In 1984 French Polynesia’s powers of self-government were enhanced by the passage of the Statute of
Autonomy. This allowed French Polynesia to have its own flag and anthem alongside the emblems of the
French Republic. The President also acquired chief executive powers and new areas of responsibility.
The regulatory powers of the Council of Ministers were extended as well. Since 1984 French Polynesia
has celebrated Autonomy Day on 29 June, although the date is not without controversy, being also that of
French Polynesia’s annexation by France.
Further revisions were made to the Statute in April 1996, transferring additional responsibilities over to
French Polynesia (eg territorial budget, health, primary education, social welfare, public works,
agriculture) as well as a greater say over external trade, international airline and shipping links,
exploitation of lagoon and EEZ marine resources, and the possibility of negotiating specified regional or
international agreements. The French constitution is currently being amended to provide for
decentralisation of competencies from the centre to the departments and to overseas “communities.”
Economic Situation
French Polynesia’s economy is characterised by a narrow export base and its dependency on French
financial aid. The high reliance on France as a critical source of income has distorted the economy,
creating a high cost of living (with a growing income disparity), an inflated public sector, high wage costs
and a decline in primary production.
French Nuclear Testing
In June 1996, France ended thirty years of nuclear testing in the atolls of Mururoa and Fangataufa. The
testing sites have since been dismantled, the surrounding military structure disbanded, and only a small
contingent remains stationed on Mururoa for purposes of radiological monitoring.

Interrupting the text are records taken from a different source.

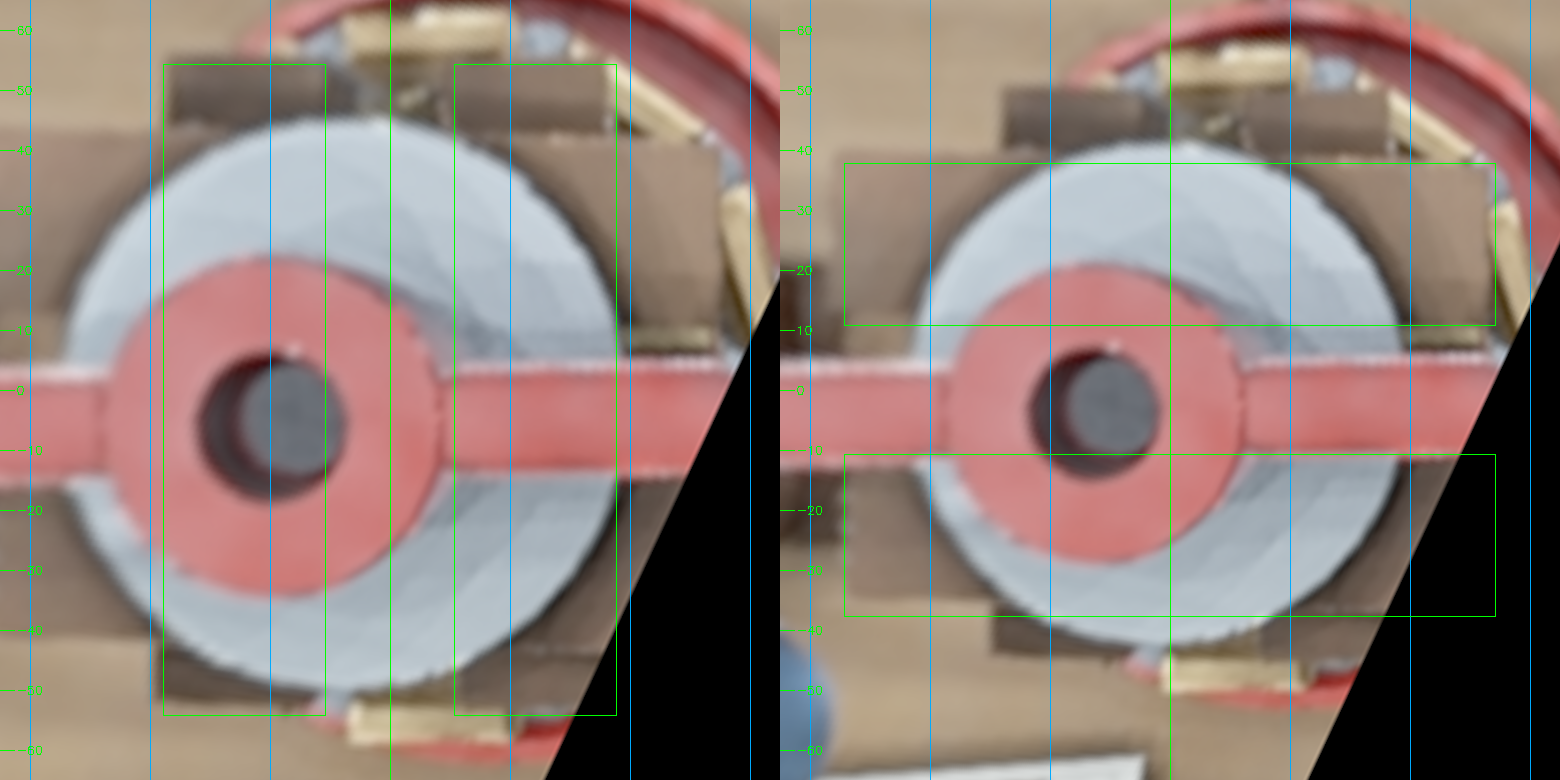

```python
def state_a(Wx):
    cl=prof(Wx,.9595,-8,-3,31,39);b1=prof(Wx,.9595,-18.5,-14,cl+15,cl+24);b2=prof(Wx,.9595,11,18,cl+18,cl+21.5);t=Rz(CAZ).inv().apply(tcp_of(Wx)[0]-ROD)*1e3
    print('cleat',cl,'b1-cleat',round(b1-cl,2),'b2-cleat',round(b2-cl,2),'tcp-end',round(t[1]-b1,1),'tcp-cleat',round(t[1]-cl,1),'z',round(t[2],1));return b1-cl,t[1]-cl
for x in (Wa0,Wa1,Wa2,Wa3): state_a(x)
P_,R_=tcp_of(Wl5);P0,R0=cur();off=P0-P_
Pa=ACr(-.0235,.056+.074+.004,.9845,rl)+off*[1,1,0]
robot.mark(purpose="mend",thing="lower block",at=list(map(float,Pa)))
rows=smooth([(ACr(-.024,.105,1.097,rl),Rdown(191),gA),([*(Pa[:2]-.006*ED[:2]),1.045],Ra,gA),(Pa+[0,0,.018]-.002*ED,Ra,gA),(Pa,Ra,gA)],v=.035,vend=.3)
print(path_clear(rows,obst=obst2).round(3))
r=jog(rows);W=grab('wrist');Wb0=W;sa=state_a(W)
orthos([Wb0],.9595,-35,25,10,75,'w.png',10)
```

French Polynesia is adjusting to a reduced inflow of French funds. Easing this adjustment is a ten-year
funding package of NZ$300 million a year, 1996-2005, calculated to compensate the Territory for testingrelated spending and targeted at encouraging greater economic self-sufficiency. This French aid package
is in addition to the 1994-2003 Pact of Progress (NZ$1 billion in the first five years), since extended to
2006, designed to compensate for the earlier 1992-1995 testing moratorium. The rewewed
“Reconversion Fund” was signed in October 2002 by Prime Minister Raffarin and President Flosse,
continuing indefinitely the transfer of 150 million euros per annum to French Polynesia
Foreign Relations
Under the French Constitution, France is responsible for conducting foreign relations on behalf of French
Polynesia. France represents French Polynesia in international bodies such as the United Nations and the
World Trade Organisation (WTO).
However, French Polynesia’s regional links in the Pacific have been growing in recent years to reflect its
constitutional status as an autonomous territory.